To show that Warsaw circle is simply connected I am doing exercise from algebraic topology book which says show that fundamental group of Warsaw circle is trivial, where Warsaw circle is C=$A_1\cup A_2\cup A_3 \cup A_4 $, where $A_1=\{(x,\sin\frac{\pi}{x}):0<x \le 1 \}$, $A_2=\{ (0,y):-1\le y \le 1\}$, $A_3=\{(x,1+\sqrt{x-x^2}):0\le x \le 1\}$, $A_4=\{(1,y):0\le y \le 1\}$. This is clearly path connected so we can choose any point. Lets pick point $p\in C$. Now we need to show that any loop at $p$ is path homotopic to identity loop. What I am thinking from looking at the graph is any loop at $p$ will be of this way. We will start at $p$, we will travel upto some point $q$, then we have to return to $p$ via the same path, then there's possibility that we move to some other point $r$, but again we have to return via same path. Lets call this path $w$. Now to construct homotopy between $w$ to identity, we need to continuously deform our path $w$ to identity. What I thought is first we will travel through our $w$. Then next time again we start at $p$ but we travel upto point little behind $q$, come back to $p$, travel to point slightly behind $r$, then return to $p$. This way slowly slowly we will deform our $w$ to identity. But I can't write this as an answer. I am struggling to come up with proper mathematical argument, properly defined homotopy. 

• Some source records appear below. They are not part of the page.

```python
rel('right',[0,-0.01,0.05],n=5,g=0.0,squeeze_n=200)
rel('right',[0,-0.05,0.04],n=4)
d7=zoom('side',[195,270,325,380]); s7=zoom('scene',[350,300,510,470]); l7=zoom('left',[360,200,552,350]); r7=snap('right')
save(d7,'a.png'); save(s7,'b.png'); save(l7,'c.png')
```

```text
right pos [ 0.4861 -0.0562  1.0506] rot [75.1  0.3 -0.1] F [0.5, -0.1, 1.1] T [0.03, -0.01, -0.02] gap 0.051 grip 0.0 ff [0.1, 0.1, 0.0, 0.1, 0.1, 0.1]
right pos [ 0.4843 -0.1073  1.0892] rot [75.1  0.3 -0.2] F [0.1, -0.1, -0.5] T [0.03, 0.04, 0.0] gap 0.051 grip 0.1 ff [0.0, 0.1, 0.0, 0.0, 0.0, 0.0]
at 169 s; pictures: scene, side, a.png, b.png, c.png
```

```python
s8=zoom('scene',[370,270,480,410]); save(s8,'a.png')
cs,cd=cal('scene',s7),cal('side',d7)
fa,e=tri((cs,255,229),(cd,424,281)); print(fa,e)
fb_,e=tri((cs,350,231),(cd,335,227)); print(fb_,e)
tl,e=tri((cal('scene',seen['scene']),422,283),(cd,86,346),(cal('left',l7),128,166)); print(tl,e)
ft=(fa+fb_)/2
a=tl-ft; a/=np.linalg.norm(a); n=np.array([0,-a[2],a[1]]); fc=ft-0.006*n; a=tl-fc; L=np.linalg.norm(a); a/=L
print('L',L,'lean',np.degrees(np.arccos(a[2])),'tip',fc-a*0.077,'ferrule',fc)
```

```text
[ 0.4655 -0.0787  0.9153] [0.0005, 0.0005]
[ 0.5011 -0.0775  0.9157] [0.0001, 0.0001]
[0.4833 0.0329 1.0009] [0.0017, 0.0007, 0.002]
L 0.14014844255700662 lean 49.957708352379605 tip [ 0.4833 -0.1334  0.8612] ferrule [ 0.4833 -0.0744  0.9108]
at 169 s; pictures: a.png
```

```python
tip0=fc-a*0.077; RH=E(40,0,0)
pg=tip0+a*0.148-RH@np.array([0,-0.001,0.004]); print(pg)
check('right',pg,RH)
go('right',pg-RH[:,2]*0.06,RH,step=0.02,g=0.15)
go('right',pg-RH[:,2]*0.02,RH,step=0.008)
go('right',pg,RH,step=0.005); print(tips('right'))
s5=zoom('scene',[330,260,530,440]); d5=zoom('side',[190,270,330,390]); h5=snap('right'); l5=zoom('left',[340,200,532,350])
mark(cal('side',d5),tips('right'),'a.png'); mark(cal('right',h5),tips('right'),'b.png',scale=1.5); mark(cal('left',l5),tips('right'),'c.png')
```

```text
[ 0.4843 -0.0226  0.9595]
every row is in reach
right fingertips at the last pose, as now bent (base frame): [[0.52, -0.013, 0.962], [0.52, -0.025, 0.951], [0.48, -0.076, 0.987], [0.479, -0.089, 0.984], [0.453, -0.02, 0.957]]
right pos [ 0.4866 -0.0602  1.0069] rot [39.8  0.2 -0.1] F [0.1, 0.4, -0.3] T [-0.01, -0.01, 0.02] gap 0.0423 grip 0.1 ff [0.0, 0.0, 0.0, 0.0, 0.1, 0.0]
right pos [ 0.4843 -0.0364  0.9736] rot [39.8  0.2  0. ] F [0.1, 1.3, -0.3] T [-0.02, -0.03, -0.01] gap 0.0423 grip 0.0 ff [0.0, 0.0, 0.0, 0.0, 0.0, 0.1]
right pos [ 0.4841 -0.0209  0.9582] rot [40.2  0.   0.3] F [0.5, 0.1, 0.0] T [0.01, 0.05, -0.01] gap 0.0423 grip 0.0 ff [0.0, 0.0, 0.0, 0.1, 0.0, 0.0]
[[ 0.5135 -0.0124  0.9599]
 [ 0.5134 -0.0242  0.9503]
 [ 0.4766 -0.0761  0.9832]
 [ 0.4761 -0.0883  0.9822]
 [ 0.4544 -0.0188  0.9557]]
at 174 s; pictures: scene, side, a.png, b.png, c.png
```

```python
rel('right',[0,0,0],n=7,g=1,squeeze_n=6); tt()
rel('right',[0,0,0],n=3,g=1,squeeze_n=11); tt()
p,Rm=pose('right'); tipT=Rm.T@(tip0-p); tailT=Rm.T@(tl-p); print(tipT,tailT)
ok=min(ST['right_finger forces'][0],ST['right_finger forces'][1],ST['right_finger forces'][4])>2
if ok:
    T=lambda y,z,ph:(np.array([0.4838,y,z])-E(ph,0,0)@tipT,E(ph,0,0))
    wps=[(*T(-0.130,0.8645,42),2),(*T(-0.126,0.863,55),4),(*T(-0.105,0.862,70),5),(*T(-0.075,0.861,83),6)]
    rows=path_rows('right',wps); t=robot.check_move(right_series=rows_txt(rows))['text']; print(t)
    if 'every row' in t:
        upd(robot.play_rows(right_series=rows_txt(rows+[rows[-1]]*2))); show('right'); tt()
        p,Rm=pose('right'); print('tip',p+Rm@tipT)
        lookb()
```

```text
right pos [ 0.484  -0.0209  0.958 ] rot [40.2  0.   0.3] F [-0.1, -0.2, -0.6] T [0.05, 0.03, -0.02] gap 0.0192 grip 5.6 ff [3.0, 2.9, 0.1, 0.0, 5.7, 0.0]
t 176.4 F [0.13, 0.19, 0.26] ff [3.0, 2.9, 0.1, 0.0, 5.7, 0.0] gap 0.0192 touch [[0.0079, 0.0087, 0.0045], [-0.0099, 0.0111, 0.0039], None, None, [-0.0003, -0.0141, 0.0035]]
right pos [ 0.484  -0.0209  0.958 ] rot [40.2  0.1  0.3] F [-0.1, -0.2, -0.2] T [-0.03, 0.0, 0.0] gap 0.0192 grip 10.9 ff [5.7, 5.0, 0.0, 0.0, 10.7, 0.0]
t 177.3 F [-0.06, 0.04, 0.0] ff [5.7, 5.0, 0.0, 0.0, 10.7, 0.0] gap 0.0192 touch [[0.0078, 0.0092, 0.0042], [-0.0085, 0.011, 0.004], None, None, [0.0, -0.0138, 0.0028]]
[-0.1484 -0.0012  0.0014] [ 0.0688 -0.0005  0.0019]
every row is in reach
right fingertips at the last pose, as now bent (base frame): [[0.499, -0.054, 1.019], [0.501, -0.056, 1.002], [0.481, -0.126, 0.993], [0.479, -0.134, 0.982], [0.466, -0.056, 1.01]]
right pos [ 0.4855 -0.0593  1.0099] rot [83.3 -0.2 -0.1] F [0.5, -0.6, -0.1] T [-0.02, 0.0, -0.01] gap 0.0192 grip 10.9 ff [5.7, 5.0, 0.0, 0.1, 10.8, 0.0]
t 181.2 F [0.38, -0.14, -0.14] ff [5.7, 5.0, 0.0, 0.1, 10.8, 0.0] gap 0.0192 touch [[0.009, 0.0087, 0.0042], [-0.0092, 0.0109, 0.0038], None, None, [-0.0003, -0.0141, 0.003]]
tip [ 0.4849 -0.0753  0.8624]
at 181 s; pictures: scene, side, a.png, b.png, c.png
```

I would also like to know if any reference book has 
proof of it. Thanks.
 A: Since $C$ is path connected, we may choose any basepoint $p$ and show that all loops based at $p$ are null-homotopic. So let $u : I \to C$ be a loop based at $p$. We claim that there exists $\xi \in (0,1]$ such $u(I) \cap A_1 \subset A_1(\xi)  = \{(x,\sin\frac{\pi}{x}): \xi \le x \le 1 \}$. This will prove that $u(I) \subset A_1(\xi) \cup A_2 \cup A_3 \cup A_4 = C(\xi)$ which is homeomorphic to a closed interval, thus showing that $u$ is null-homotopic.
Assume that no such $\xi$ exists. Then we get a sequence $(t_n)$ in $I$ such that $u(t_n) \in A_1$ and $u_1(t_n) < \frac{1}{n}$, where $u_1(t)$ is the first coordinate of $u(t)$. The sequence $(t_n)$ has a convergent subsequence, hence we may assume w.l.o.g. that $t_n \to \tau \in I$. Thus $u(t_n) \to u(\tau)$. Clearly $u_1(t_n) \to 0$, thus $u(\tau) \in A_2$. There exists $\epsilon > 0$ such that $u(t) \in C' = C \setminus \{(\frac{1}{2},\frac{3}{2})\}$ for $\lvert t - \tau \rvert < \epsilon$. We have $\lvert t_n - \tau \rvert < \epsilon$ for $n \ge n_0$. This implies that $C'$ is path connected since $u$ maps the interval between $t_n$ and $\tau$ to $C'$ if $n \ge n_0$ (recall $u(\tau) \in A_2$, $u(t_n) \in A_1$).  This is a contradiction because $C'$ is known to have two path components. See for example Path components of Topologist's Sine Curve.